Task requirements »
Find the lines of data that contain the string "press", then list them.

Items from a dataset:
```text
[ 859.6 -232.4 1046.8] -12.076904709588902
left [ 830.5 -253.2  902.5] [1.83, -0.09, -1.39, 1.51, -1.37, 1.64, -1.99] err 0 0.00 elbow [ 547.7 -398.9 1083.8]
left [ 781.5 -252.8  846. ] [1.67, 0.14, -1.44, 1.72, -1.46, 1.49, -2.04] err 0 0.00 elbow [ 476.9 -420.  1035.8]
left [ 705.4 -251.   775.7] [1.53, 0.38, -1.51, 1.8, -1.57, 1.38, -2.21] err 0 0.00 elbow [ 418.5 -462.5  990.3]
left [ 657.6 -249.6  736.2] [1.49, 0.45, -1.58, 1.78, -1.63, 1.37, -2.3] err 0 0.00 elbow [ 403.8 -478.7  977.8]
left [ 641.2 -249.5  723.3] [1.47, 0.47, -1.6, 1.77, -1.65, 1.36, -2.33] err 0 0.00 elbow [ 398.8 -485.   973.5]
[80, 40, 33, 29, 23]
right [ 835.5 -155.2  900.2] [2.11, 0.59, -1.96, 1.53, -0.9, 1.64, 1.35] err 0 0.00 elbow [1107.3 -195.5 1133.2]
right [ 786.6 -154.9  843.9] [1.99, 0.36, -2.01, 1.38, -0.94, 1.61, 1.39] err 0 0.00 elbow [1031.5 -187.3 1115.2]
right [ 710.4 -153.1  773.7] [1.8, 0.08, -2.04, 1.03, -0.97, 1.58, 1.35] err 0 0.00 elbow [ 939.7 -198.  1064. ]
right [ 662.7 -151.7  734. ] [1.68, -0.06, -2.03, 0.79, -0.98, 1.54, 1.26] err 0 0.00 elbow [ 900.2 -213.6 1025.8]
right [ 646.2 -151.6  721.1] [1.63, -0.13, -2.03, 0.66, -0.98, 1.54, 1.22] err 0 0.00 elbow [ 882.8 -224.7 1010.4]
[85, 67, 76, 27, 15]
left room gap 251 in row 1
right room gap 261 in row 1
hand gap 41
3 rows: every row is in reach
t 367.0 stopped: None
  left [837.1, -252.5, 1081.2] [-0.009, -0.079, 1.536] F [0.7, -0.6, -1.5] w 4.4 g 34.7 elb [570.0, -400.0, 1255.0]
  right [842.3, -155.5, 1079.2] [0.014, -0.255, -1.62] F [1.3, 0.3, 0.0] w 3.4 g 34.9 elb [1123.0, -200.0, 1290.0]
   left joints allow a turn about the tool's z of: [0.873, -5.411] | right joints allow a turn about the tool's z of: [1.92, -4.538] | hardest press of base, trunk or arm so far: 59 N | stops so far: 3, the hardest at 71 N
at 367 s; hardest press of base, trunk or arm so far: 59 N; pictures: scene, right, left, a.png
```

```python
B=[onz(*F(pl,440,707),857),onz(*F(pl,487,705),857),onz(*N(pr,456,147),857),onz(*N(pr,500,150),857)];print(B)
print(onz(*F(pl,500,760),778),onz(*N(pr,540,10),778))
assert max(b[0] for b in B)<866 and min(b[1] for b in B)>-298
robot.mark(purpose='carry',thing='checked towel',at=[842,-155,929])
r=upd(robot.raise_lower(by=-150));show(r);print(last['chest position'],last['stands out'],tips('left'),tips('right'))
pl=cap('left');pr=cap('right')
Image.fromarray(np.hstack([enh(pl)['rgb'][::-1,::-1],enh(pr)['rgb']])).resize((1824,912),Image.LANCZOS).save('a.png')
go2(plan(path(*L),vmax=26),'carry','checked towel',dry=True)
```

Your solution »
   left joints allow a turn about the tool's z of: [0.873, -5.411] | right joints allow a turn about the tool's z of: [1.92, -4.538] | hardest press of base, trunk or arm so far: 59 N | stops so far: 3, the hardest at 71 N
at 367 s; hardest press of base, trunk or arm so far: 59 N; pictures: scene, right, left, a.png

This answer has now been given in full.